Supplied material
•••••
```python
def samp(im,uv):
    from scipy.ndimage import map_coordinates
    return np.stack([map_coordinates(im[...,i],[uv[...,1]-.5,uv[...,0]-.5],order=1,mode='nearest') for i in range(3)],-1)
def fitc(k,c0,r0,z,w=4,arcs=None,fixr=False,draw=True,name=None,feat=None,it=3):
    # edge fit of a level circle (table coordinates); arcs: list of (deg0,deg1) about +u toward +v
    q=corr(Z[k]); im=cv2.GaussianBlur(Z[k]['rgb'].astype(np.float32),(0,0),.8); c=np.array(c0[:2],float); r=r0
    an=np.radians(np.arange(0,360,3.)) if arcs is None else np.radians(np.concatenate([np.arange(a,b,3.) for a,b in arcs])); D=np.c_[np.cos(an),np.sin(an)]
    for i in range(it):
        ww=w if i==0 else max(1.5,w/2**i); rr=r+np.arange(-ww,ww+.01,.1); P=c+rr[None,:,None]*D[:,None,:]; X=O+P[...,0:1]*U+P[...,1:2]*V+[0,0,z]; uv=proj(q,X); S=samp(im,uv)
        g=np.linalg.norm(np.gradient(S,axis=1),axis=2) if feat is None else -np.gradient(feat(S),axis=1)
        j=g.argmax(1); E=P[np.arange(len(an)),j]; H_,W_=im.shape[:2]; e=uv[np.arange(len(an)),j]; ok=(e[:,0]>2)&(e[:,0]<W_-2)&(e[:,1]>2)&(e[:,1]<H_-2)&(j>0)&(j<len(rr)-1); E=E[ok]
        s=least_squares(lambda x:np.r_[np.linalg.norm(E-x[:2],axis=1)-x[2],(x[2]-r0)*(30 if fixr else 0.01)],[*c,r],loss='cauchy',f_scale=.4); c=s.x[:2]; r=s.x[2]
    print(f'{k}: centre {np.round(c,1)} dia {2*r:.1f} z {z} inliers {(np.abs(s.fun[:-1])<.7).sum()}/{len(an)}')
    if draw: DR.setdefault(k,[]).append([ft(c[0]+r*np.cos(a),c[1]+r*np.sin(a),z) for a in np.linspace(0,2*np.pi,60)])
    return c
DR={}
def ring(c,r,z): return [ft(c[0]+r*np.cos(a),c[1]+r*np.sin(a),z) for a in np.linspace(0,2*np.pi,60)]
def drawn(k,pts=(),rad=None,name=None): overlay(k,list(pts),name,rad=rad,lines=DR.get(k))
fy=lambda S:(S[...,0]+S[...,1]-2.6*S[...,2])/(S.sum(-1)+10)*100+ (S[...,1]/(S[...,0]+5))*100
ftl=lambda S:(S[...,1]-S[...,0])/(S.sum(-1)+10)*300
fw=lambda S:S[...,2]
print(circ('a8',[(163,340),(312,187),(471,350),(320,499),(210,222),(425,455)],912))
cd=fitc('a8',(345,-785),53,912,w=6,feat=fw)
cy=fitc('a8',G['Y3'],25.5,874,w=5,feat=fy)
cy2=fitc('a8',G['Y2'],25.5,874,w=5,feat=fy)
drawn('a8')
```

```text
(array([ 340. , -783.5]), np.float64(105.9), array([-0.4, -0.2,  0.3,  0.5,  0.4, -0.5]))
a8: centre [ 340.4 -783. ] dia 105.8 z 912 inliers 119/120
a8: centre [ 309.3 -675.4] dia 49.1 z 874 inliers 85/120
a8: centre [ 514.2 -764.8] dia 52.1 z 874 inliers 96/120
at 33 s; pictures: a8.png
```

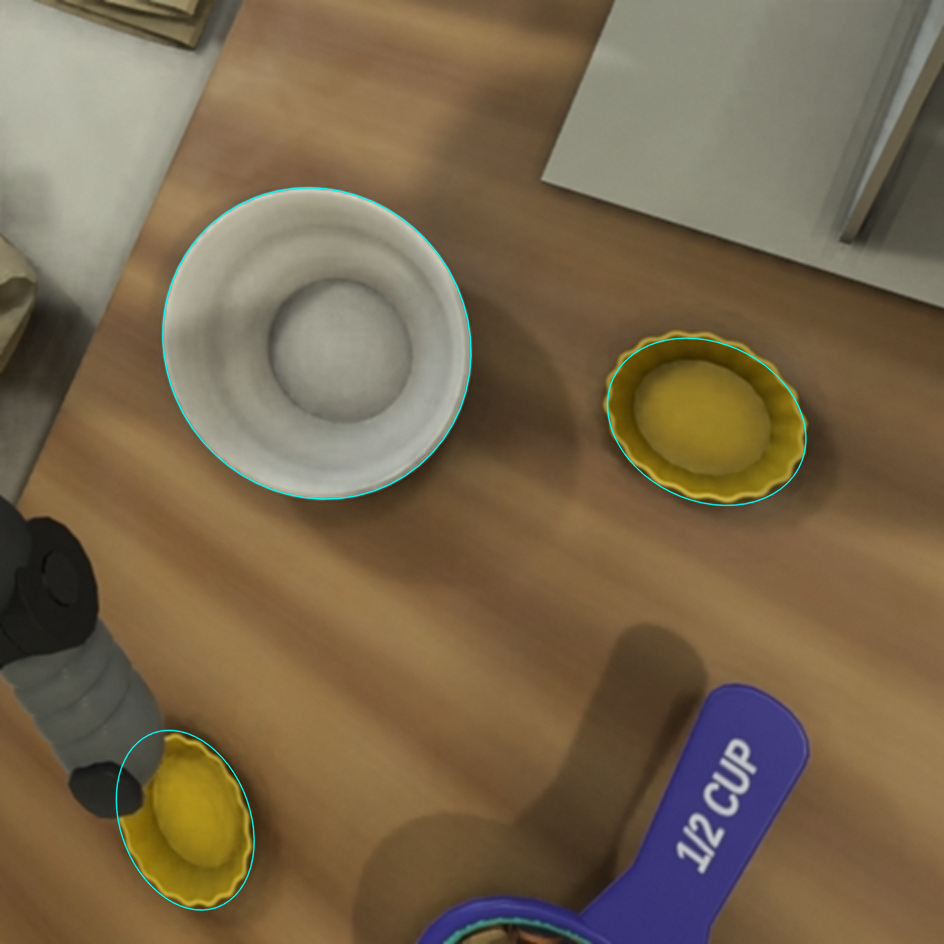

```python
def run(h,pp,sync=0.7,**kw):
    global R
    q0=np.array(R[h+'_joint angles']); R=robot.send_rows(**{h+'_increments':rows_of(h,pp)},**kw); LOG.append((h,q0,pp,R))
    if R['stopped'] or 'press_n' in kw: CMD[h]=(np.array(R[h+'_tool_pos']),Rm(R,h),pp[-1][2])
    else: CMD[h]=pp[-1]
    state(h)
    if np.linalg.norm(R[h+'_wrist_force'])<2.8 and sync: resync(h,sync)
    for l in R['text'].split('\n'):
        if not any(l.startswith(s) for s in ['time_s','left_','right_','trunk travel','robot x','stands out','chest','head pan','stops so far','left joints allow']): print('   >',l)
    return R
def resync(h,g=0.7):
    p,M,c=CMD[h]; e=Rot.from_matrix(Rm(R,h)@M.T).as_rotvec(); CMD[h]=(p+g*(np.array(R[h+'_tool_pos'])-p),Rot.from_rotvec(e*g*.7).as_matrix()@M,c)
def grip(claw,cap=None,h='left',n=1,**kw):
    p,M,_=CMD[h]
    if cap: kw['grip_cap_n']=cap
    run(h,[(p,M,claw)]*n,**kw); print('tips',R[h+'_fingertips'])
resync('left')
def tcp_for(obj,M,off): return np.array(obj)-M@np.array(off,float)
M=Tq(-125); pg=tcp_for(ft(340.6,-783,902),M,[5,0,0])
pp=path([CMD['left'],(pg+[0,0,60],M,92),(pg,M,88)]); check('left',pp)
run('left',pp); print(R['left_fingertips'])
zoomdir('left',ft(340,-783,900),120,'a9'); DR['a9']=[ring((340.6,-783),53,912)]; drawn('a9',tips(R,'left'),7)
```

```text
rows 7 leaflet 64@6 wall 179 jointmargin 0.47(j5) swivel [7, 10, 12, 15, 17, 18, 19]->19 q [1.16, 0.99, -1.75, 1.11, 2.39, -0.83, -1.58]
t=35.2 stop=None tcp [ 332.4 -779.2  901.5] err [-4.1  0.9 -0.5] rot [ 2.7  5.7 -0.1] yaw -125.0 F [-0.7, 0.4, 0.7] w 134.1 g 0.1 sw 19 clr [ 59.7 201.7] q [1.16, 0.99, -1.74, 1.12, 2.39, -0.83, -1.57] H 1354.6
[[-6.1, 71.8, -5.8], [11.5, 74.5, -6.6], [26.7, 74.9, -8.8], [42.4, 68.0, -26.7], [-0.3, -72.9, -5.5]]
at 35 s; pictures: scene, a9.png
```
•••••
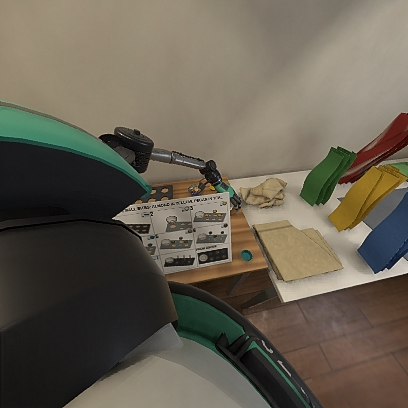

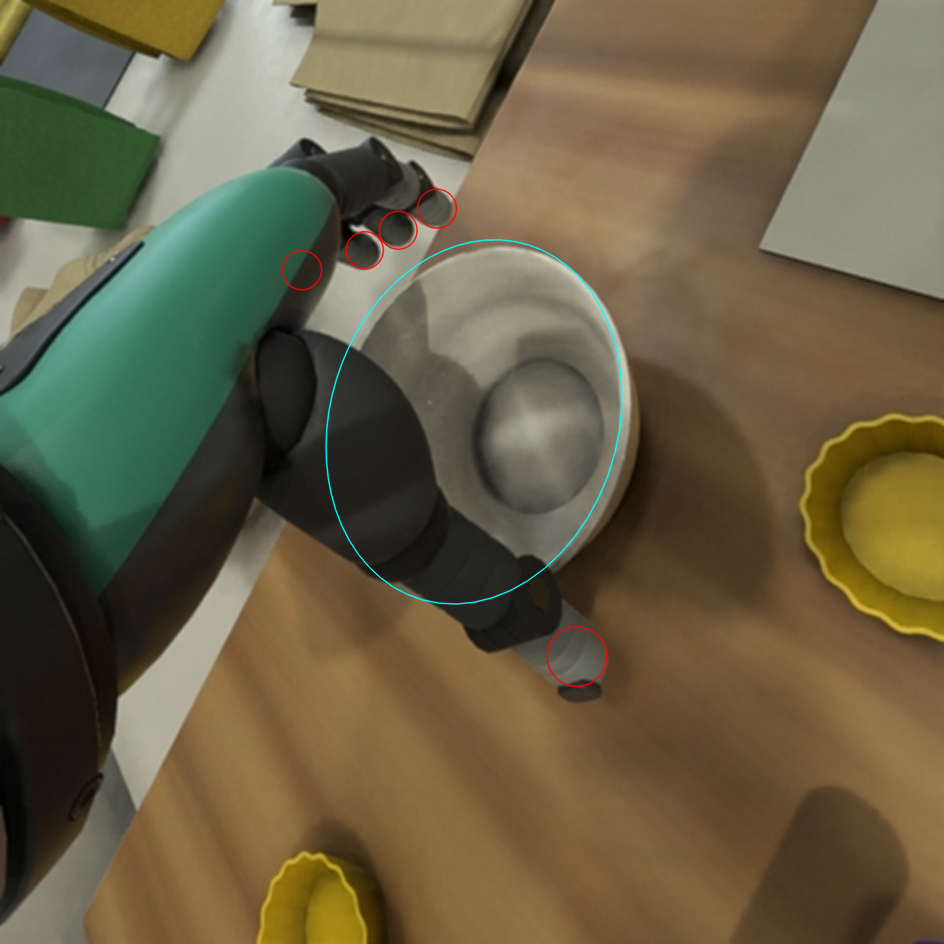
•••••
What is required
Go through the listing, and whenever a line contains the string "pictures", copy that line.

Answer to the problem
at 33 s; pictures: a8.png
at 35 s; pictures: scene, a9.png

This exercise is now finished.